Sheriff Joe Arpaio: “Lo primero que hay que hacer es meter en la cárcel a los que saltan esta valla”
El sheriff dirige una inusual prisión para las personas sin documentos que ingresan a Estados Unidos.
Al sheriff del condado de Maricopa en Arizona, Joe Arpaio, le gusta presentarse como el más duro de Estados Unidos, cazador sin piedad de indocumentados e inventor de una cárcel en la que los prisioneros viven en tiendas de campaña, a 50 grados a la sombra en verano.
“La próxima vez que quiera quejarse acerca de la cárcel, piense en lo dura que es la vida para nuestros soldados en Irak”, desafía un cartel en la entrada de la cárcel de Maricopa, que puede albergar hasta 2.000 prisioneros.
En la cárcel de Maricopa los detenidos son mayores de 18 años, unos son criminales acusados de delitos menores, como conducir en estado de ebriedad, y otros son migrantes indocumentados.
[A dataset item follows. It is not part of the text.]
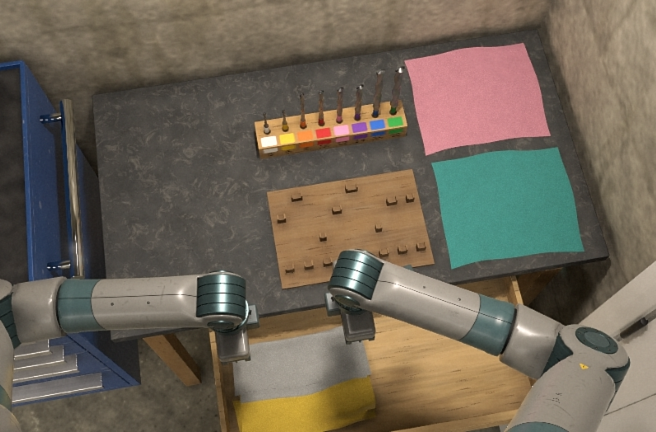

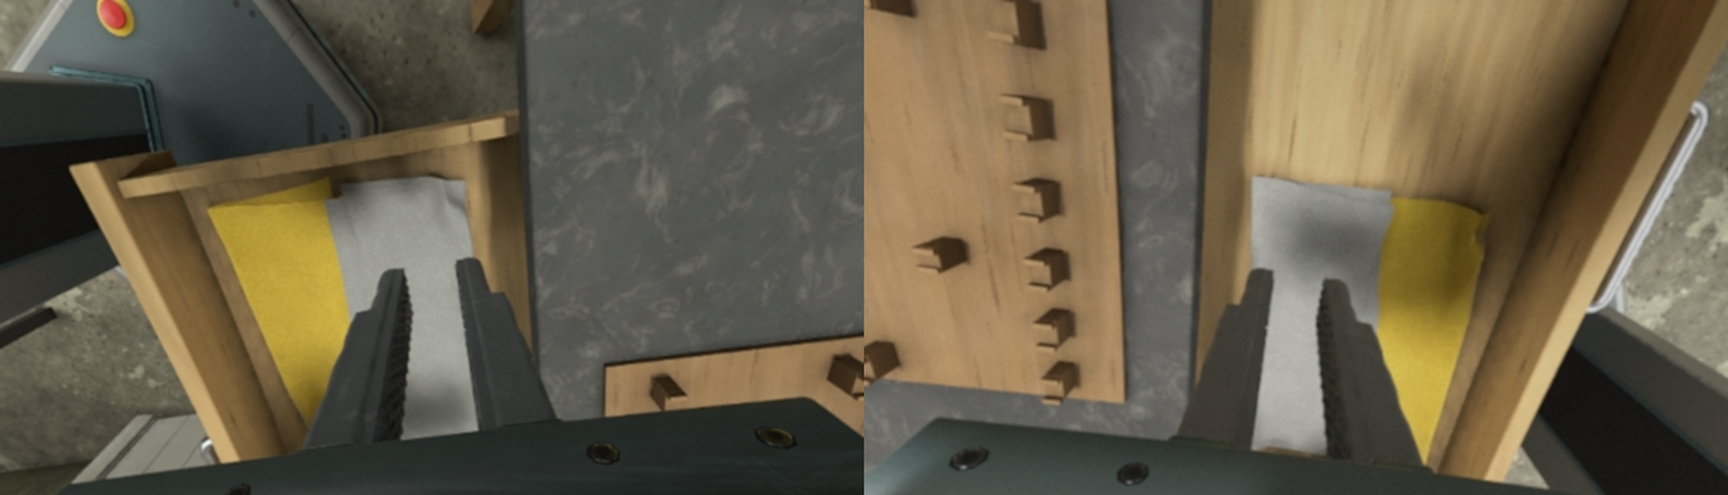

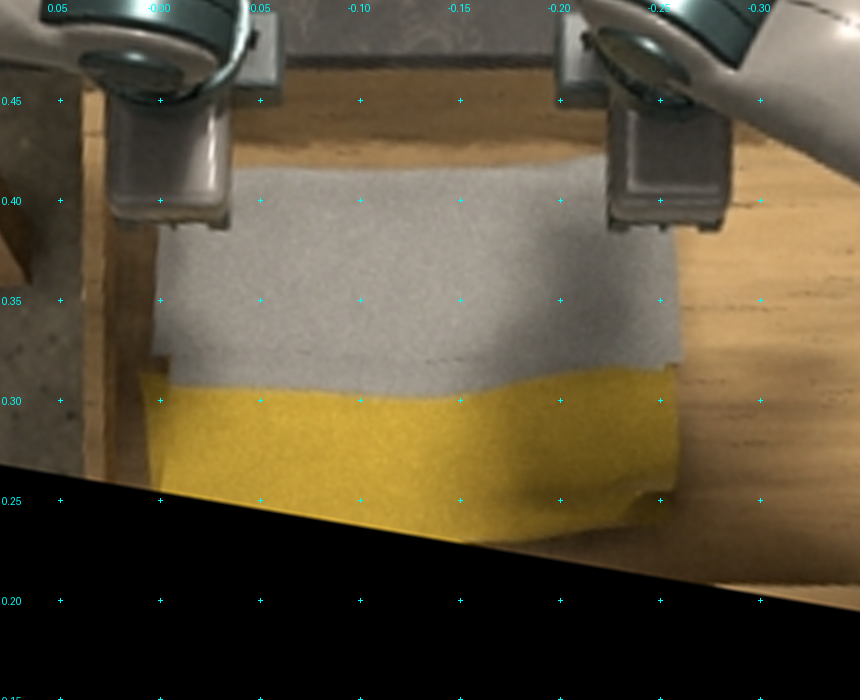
Los presos están en tiendas de campaña en un gran patio bajo un sol inclemente, rodeados de alambradas y de torres de vigilancia, y visten uniformes sacados de las viejas películas estadounidenses, de rayas blancas y negras.
Su ropa interior, medias y toallas son de color rosa, para evitar que se las roben, según Arpaio. Pero muchos creen que es una forma de humillación, como el cartel que Arpaio ha colocado en la torre de vigilancia más alta, a 15 metros de altura, y que anuncia en Phoenix: “Hay plazas libres”.
Alejandra Soler Mett, directora de la Unión Americana por las Libertades Civiles de Arizona, expresó que Arpaio solo busca humillar.
Arpaio fue elegido como sheriff del condado de Maricopa por sus conciudadanos en 1992 y desde entonces ha renovado su cargo cuatro veces consecutivas.
Sus agentes llegan en cualquier momento a edificios, barrios, fábricas o cualquier otro lugar donde se reúnan latinos o inmigrantes. Con documentos o sin ellos, los arrestan. En dos años ha detenido a 33 mil inmigrantes “sin papeles”, según Soler.
El “sheriff Joe”, como se conoce en Phoenix a Arpaio, que cumplirá 78 años en el mes de junio, no disimula que está orgulloso de su obra. “Yo cumplo las leyes”, aseguró.
La nueva ley migratoria SB 1070 aprobada en Arizona da potestad a la Policía para actual al estilo Arpaio y detener a cualquier extranjero sospechoso de no tener sus papeles en regla y actuar.
La popularidad de Arpaio es tan grande dentro y fuera de Arizona que hasta se rumoró que iba a presentarse para gobernador del estado en las próximas elecciones. Pero él descartó esa posibilidad porque aseguró que quiere seguir sirviendo como sheriff.
Sin embargo, la cárcel de Maricopa luce desde hace dos años más vacía, con una media de 800 prisioneros, entre ellos migrantes, desde que el Gobierno Federal le quitó a Arpaio la posibilidad de colaborar en un programa de lucha contra los criminales indocumentados.
Los críticos de Arpaio, igual de feroces que sus partidarios, aseguran que bajo su aparente eficiencia yace un racismo latente, en un estado con 460.000 indocumentados, la mayoría de ellos hispanos.
Agustín García, un obrero mexicano y deportado, declaró: “Hemos estado en Estados Unidos durante 18 años, pero Arpaio nos envió de regreso”. “Al sheriff Arpaio no le gusta la gente de piel oscura”, relató otro deportado.
Arpaio, hijo de migrantes italianos, no se muerde la lengua y rechaza el epíteto racista. “Es una lástima que no me quieran”, dijo con una sonrisa. Luego acotó: “lo primero que hay que hacer es meter en la cárcel a los que saltan esta valla (en la frontera con México) que costó 1.000 millones de dólares”.
Arpaio ha conseguido crear un clima de miedo en la comunidad migrante de Arizona, pero también es vigilado muy de cerca por el gobierno federal.
“El sheriff Joe no es alguien agradable, es su estilo. No tienes derecho a café, a cigarrillos”, explicó Christopher Lee, un recluso de 32 años, mientras acariciaba un caballo. Como parte del programa de trabajo dentro de la cárcel, Lee y otros prisioneros cuidan animales maltratados, en una pequeña granja. También participan en otros programas de lucha contra la adicción a las drogas y hasta hay un pequeño centro escolar.